Everyone has unfulfilled dreams. Maybe the dreams are too costly or time-consuming: fly a plane, drive a race car. Maybe they’re too far-out: fight an alien space war, stalk a vampire. Or maybe they’re illegal: streak through the suburbs, hunt down the boss with a sawed-off shotgun. But the dreams are there, nonetheless, animating minds every day. This is why there is a multibillion-dollar industry that lets people explore these fantasies the best way technology allows. This is why there are video games.

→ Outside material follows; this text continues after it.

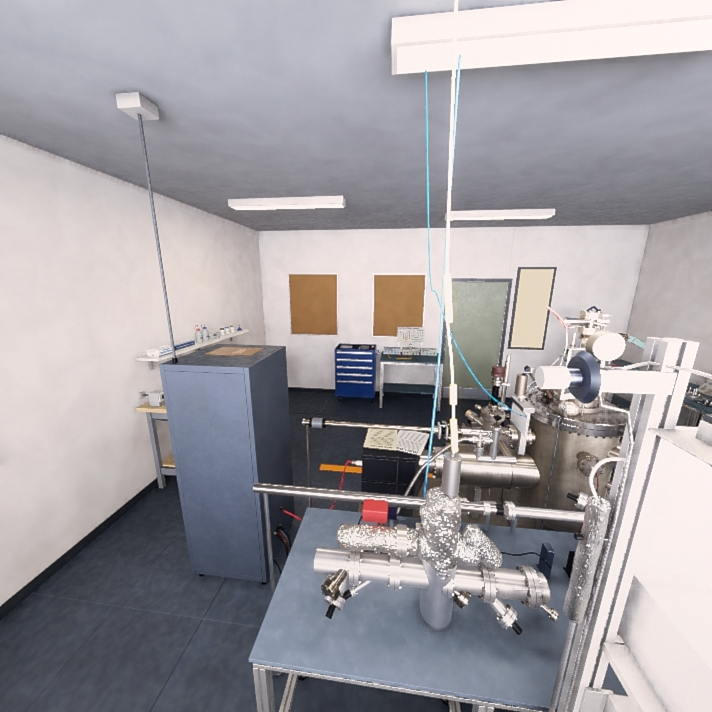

Of course, video games don’t let people really live their dreams. They let gamers live in developer’s simulation of a dream. The action is digital. It’s confined to a computer or a television or a handheld device. Players experience it through their eyes, ears, and fingertips. But when they’re done careening down the Daytona Speedway or storming an interstellar military base, they feel as if they’ve really been somewhere, as if they’ve momentarily transcended their sac of fat and bones, their office politics, their mounting bills. Games let them escape, learn, recharge. Games are necessary.

This belief has existed since ancient Greece, when Plato said, “Everyman and woman should play the noblest games and be of another mind from what they are at present.” In the fifties, the anthropologist Johan Huizinga wrote that “play…is a significant function…which transcends the immediate needs of life and imparts meaning to the action. All play means something.” He suggested a new name for the human species: “Homo Ludens,” Man the Player. Marshall McLuhan wrote in the sixties that “a society without games is one sunk in the zombie trance of automation…Games are popular art, collection, social reactions to thee main drive or actions of any culture…The games of a people reveal a great deal about them…[They] are a sort of artificial paradise like Disneyland or some Utopian vision by which we interpret and complete the meaning of our daily lives.”

Entertainment Weekly said, “Quake delivers the most carnage you can revel in without having to deal with actual jail time. No wonder bored office workers across the country love it.”

Carmack disdained talk of highfalutin things like legacies but when pressed would allow at least one thought of his own. “In the information age, the barriers just aren’t there,” he said. “The barriers are self-imposed. If you want to set off and go develop some grand new thing, you don’t need millions of dollars of capitalization. You need enough pizza and Diet Coke to stick in your refrigerator, a cheap PC to work on, and the dedication to go through with it. We slept on floors. We waded across rivers.”

“It really comes down to work ethic,” he said. “If you’ve got two equally talented people and one works twice as hard as the other, that person is going to run away from the other person.”

This wasn’t just a game, this was a world–a relatively (and alluringly) undocumented world–filled with characters and stories and dreams and rivalries. That world led me to the Two Johns.

I spent the next six years exploring and chronicling the lives and industry of gamers. It was both amazing and frustrating to me that this multibillion-dollar business and culture remained such a mystery to so many people, and that mystery was breeding confusion and misperceptions everywhere I turned. To me, the story of John Carmack and John Romero was a classic American adventure that captured the birth of a new medium and the coming of age of two compelling and gifted young people. By telling it, I hoped to give gamers the respect and understanding they deserved. And I wanted the reader to have a good time.